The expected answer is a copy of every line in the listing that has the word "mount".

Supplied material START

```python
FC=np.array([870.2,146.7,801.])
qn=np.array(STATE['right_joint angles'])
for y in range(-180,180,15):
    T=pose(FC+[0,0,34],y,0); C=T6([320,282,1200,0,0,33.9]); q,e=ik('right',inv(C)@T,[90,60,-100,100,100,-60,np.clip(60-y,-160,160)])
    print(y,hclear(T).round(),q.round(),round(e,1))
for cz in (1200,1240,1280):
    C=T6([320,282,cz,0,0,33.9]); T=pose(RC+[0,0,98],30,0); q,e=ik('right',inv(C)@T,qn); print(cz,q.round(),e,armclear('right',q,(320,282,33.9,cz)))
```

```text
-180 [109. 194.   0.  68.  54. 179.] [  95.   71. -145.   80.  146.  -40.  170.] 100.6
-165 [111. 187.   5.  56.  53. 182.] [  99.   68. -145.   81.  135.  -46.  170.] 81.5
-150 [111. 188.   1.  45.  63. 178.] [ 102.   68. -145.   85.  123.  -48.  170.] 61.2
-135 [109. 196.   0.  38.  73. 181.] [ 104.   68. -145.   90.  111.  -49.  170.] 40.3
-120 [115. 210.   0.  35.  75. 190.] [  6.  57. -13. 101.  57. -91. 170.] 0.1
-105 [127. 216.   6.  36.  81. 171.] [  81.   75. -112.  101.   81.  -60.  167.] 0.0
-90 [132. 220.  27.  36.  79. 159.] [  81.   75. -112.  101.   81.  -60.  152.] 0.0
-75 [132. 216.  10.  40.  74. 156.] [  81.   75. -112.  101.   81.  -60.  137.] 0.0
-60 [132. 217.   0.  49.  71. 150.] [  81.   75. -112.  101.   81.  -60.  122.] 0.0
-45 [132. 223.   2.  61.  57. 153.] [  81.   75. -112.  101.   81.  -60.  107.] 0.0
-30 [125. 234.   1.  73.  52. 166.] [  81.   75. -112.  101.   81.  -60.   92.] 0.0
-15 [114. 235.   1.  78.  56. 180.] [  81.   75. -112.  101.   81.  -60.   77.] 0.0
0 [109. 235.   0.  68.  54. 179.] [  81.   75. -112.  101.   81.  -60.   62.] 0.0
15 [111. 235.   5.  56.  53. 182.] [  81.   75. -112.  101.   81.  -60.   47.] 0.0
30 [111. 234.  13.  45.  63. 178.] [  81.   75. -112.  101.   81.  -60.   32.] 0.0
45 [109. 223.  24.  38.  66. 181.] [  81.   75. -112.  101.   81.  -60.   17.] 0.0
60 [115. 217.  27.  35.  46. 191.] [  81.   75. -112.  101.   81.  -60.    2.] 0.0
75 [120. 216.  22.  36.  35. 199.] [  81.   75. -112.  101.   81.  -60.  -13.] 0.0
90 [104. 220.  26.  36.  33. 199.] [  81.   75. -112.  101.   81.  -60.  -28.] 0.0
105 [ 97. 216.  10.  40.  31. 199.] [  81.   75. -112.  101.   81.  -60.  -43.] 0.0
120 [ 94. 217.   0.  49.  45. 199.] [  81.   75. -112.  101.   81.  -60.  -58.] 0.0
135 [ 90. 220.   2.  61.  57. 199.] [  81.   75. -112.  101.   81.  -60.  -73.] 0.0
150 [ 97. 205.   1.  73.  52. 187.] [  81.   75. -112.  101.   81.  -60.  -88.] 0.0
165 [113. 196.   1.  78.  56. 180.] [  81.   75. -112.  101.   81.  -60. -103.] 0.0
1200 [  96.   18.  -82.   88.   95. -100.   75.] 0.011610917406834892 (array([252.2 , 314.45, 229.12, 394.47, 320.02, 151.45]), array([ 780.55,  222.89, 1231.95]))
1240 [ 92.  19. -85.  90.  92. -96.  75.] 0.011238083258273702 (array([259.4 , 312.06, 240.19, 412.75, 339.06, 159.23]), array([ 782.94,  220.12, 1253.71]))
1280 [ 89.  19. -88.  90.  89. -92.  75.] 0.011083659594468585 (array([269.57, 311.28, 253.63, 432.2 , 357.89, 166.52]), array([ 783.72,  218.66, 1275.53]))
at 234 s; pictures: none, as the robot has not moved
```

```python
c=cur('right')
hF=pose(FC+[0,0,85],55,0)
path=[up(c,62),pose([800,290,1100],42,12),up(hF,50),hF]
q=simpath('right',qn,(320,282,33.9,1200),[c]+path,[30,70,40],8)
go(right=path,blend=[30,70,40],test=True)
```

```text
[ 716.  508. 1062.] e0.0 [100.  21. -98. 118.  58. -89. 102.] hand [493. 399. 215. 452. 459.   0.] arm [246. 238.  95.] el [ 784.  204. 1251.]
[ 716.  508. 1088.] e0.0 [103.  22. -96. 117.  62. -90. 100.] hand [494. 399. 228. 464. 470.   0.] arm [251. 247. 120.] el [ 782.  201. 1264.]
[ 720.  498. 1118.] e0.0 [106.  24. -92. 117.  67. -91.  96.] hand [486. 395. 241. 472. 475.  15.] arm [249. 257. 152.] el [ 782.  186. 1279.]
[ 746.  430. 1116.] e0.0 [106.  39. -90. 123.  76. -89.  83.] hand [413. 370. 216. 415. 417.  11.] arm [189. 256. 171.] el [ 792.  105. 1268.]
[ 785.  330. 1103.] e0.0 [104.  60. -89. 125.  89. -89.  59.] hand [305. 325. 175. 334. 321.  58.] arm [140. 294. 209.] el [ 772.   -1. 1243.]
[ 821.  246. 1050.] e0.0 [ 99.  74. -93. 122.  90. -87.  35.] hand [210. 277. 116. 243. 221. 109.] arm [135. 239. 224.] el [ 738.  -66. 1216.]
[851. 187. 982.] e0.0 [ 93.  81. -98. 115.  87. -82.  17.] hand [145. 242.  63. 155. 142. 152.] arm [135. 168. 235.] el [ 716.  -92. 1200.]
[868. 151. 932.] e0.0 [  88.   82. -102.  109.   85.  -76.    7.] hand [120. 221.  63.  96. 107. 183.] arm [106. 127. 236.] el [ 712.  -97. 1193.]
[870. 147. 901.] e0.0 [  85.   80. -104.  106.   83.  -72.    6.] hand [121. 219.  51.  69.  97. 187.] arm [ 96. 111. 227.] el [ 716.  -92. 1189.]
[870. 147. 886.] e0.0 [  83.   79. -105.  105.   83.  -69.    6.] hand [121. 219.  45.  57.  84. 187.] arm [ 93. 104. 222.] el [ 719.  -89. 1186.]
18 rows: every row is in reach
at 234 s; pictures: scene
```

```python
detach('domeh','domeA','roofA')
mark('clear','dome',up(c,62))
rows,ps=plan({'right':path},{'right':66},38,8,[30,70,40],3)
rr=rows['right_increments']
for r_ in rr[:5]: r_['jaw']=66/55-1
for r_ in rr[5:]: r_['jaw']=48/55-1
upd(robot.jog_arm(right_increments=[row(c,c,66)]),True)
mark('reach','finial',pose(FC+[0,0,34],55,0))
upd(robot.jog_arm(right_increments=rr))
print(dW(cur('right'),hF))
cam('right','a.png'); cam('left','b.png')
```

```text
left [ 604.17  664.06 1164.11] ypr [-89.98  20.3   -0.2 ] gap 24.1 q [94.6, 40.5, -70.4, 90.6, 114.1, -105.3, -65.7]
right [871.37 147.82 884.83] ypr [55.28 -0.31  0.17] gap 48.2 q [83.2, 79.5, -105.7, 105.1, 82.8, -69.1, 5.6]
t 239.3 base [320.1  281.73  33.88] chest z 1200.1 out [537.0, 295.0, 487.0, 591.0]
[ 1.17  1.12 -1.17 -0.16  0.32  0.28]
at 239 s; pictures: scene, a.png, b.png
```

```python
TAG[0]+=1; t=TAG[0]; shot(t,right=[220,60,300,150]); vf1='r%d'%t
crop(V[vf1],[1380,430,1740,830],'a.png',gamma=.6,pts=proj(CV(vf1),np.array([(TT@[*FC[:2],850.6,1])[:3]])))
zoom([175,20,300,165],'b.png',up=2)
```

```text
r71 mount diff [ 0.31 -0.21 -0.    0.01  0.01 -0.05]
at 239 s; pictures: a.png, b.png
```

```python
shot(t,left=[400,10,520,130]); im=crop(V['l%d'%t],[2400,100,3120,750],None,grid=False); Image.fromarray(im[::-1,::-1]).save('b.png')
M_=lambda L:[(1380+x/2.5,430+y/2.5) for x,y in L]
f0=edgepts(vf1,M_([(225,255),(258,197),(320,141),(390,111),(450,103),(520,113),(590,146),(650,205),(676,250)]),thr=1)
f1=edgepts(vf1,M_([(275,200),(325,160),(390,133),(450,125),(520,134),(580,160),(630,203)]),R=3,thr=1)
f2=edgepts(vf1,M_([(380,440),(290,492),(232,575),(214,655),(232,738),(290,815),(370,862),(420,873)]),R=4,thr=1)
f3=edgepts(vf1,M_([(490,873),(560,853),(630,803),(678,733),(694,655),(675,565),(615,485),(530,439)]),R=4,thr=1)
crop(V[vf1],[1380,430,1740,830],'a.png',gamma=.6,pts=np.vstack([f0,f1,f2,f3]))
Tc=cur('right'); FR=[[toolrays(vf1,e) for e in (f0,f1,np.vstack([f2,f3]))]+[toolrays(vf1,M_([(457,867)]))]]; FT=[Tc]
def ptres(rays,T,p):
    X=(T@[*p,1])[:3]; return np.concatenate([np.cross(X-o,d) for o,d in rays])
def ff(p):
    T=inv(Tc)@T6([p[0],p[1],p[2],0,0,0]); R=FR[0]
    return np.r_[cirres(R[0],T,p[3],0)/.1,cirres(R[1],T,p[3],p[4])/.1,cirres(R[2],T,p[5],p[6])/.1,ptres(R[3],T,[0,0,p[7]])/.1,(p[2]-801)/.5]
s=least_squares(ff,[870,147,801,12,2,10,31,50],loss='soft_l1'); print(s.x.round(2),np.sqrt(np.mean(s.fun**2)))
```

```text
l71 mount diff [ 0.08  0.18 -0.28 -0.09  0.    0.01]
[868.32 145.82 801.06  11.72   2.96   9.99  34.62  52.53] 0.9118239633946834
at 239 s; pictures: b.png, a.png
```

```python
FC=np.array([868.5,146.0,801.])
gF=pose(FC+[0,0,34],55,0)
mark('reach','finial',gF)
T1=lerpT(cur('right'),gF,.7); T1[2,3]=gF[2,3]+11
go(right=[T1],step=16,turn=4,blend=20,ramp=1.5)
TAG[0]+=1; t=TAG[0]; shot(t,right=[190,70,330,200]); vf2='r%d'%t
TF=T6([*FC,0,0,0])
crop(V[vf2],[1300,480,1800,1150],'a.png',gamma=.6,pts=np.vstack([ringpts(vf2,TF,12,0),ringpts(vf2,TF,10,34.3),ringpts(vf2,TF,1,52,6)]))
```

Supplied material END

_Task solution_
r71 mount diff [ 0.31 -0.21 -0.    0.01  0.01 -0.05]
l71 mount diff [ 0.08  0.18 -0.28 -0.09  0.    0.01]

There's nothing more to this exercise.